According to a follow-up article by Moncrieff and Horowitz: Any medication that changes normal brain activity is likely to have some impact on mood, and…by virtue of changing brain chemistry, antidepressants also produce changes in mental activity and emotion normal experiences. Antidepressants also numb mood, including not just sadness and anxiety, but pleasant emotions like happiness and joy”, which can lower depression scores, making the drugs appear effective.

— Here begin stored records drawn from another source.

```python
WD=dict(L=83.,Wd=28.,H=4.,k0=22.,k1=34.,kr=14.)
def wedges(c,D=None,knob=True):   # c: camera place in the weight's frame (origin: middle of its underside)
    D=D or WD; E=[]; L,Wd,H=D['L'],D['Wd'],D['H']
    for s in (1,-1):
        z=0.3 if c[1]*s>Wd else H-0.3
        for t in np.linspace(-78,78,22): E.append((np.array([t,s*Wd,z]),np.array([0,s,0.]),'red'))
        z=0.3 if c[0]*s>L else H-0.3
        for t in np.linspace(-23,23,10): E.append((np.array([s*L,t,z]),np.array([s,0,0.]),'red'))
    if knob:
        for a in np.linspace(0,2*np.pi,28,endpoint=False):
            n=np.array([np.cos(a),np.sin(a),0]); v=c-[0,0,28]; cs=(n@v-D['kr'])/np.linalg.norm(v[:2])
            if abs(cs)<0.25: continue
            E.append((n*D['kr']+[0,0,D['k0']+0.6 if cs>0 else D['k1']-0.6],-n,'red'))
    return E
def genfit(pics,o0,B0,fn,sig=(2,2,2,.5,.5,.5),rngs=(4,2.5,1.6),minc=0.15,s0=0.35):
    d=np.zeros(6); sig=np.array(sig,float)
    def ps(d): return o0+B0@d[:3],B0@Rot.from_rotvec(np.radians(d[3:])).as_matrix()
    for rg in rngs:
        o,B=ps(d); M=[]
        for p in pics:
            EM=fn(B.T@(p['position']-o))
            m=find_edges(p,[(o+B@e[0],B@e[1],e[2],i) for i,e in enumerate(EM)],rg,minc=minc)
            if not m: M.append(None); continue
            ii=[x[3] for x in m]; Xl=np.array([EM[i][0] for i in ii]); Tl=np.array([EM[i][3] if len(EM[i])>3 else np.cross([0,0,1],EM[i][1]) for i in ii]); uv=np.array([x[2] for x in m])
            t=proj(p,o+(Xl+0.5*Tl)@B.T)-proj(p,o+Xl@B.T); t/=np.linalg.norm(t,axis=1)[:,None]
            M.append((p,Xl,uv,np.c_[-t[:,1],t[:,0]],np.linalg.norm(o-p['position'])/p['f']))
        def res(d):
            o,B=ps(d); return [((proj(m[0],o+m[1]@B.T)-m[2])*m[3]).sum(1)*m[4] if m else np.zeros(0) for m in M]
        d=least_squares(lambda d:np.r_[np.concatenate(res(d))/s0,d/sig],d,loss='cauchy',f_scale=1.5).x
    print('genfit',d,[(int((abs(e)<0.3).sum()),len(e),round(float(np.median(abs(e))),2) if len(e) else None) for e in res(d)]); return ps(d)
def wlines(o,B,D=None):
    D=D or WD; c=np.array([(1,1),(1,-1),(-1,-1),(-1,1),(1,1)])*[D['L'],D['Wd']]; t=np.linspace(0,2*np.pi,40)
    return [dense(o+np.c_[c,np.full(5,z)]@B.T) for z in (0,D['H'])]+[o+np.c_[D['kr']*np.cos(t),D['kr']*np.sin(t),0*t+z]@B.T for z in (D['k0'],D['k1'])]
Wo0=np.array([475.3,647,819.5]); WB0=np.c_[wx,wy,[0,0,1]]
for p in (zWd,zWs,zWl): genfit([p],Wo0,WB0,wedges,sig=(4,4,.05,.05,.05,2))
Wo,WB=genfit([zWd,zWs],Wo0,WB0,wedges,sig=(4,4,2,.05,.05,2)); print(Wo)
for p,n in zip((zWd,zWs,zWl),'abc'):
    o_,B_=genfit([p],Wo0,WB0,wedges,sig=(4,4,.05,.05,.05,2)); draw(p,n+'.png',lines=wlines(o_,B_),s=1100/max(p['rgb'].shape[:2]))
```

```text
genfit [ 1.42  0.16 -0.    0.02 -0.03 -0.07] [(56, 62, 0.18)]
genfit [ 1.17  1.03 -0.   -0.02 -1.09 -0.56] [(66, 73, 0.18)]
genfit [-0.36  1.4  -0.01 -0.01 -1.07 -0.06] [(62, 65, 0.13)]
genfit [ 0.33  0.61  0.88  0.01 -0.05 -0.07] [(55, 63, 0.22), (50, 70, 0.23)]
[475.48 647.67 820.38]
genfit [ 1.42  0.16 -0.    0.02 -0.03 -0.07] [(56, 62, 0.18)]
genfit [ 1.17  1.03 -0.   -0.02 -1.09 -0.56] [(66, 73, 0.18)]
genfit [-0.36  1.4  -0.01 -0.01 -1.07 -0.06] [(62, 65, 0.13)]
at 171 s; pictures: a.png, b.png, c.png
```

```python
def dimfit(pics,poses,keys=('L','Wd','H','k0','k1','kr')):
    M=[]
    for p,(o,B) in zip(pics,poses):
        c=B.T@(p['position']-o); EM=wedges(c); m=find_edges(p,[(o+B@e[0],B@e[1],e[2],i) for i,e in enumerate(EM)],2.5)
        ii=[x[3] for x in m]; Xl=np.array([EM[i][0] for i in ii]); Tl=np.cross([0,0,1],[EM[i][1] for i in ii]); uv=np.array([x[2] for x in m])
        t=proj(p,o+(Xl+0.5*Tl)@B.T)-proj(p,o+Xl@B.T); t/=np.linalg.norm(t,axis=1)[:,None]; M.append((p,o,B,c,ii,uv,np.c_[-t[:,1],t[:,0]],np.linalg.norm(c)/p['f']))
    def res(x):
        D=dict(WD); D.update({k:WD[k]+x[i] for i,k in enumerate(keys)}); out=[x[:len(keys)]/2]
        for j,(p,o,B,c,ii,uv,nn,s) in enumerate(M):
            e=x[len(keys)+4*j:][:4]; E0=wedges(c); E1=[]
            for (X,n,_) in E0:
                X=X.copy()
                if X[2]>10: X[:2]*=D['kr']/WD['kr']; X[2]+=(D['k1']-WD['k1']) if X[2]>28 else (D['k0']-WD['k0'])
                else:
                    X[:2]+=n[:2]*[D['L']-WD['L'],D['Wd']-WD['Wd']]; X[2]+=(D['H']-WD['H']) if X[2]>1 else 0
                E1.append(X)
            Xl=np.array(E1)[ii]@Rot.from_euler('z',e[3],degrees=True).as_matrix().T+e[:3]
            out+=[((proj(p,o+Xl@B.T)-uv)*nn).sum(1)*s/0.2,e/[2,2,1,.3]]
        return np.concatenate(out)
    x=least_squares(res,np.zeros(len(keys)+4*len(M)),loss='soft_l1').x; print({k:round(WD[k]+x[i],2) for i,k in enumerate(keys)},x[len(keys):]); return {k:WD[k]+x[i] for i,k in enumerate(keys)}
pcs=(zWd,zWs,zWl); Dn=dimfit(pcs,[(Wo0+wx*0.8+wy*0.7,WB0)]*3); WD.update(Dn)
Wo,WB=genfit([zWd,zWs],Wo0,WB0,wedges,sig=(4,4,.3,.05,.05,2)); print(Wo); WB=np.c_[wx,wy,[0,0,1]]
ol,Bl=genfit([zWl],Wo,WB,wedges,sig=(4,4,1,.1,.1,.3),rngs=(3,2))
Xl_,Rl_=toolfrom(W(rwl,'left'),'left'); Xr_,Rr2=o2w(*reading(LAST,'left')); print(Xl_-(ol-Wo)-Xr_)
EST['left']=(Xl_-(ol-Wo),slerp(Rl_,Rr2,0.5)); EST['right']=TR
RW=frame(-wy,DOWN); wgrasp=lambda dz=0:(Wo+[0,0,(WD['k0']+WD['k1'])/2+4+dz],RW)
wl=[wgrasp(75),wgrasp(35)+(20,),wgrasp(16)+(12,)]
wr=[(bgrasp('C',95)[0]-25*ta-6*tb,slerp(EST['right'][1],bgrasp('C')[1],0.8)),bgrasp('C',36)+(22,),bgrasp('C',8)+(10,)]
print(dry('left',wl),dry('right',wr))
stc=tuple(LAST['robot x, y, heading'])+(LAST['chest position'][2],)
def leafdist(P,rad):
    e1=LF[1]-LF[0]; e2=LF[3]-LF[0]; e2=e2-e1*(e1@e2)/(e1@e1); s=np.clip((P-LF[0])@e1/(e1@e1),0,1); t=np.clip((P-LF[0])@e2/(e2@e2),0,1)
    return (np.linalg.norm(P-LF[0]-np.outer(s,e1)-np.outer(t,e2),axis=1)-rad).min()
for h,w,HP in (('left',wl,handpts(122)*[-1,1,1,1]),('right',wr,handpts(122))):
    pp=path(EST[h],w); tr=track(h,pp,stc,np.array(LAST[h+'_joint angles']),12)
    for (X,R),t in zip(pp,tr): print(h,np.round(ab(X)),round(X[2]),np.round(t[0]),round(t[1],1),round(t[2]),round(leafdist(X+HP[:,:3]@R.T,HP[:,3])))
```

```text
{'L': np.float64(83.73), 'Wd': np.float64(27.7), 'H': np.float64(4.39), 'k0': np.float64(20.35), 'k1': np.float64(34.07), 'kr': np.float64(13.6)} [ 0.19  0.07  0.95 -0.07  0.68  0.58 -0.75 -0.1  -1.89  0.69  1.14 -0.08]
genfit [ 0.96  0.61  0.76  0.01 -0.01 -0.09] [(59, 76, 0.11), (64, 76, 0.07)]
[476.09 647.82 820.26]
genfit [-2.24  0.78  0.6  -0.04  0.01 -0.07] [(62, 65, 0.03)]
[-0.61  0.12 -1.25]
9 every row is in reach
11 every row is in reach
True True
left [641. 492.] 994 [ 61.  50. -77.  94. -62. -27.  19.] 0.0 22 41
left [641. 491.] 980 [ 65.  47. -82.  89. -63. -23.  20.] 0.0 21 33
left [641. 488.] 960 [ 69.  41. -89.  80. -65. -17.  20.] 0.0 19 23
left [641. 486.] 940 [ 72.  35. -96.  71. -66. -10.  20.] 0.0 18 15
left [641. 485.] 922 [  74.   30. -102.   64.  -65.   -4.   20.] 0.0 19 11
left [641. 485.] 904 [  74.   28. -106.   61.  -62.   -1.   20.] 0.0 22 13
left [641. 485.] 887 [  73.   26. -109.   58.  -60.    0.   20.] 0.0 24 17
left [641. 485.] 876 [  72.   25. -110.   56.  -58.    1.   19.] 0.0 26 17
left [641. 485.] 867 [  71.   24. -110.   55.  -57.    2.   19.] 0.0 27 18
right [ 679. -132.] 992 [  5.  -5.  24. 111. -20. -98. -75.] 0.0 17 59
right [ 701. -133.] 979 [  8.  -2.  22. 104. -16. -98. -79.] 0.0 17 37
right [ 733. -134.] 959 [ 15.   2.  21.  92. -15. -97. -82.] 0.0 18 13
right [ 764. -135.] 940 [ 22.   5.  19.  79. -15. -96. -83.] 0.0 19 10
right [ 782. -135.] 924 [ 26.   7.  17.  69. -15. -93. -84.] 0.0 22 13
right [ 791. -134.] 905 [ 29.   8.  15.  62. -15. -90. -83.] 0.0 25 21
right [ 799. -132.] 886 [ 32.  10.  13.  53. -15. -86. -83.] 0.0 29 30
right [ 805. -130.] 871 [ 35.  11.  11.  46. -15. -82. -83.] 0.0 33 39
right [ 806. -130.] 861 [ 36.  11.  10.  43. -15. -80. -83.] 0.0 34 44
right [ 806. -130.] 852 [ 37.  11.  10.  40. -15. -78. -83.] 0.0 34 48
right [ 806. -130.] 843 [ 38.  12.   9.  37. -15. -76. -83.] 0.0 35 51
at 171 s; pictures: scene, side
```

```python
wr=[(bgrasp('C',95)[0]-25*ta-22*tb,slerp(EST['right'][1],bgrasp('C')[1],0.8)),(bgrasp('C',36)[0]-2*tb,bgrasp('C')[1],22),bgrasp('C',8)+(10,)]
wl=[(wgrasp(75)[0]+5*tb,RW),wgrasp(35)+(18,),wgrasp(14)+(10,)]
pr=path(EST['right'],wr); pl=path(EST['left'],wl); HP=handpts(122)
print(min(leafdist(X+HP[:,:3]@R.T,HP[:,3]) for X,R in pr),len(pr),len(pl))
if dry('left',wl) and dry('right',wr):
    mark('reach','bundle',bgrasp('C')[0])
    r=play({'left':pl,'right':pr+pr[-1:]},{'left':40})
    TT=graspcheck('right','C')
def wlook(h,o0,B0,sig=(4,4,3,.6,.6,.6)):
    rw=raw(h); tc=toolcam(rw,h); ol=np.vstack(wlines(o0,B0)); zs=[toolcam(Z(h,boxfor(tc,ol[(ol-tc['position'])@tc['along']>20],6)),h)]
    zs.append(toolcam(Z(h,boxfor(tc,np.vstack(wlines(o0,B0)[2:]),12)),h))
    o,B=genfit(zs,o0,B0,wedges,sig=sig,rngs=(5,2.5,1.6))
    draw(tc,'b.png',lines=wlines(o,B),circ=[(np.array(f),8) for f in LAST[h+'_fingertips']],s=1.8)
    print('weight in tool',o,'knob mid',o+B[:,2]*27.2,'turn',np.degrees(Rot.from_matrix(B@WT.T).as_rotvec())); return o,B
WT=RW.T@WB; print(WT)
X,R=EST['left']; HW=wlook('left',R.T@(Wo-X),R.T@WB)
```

An article in the journal Springer Inflammopharmacology suggests that a possible SSRI mechanism could be decreasing “neuroinflammation [in the brain] through multiple mechanisms, including the reduction of cytokines in blood or tissues or the regulation of complex inflammatory pathways. Whatever the explanation, it remains true that other methods of treating depression, including exercise and cognitive behavioral therapy, have proven efficacy with additional benefits and no side effects.
One last irony
Although the premise through which millions of people receive psychoactive drugs has been demolished, questions have been raised about the interface between medical care and misleading drug marketing.
Many media outlets went on the attack after Fox News host Tucker Carlson said: First, they told us SSRIs would save lives. Now, we learn that they don’t actually work as intended. In fact, the whole idea behind the drug was completely wrong. And yet, and here’s the best part, people are ignoring this news and the drugs are still being prescribed.
Rolling Stone magazine published a best-selling article portraying Moncrieff as a conspiracy nut with a history of criticizing the overmedication of mental illness and attributing some mass shootings to psychoactive drugs.
The article, “Who is the psychiatrist behind the antidepressant study taking over the right-wing media?”, reveals the 180º turn that the progressive media has made towards drug manufacturers since Covid-19: Forgive and forget the original distrust of corporatism, capitalism and monopolies, and the scourge of opiates caused by drug manufacturers, in order to demonize rivals.
Meanwhile, millions of people taking SSRI antidepressants now face the same feeling that comes from quitting smoking.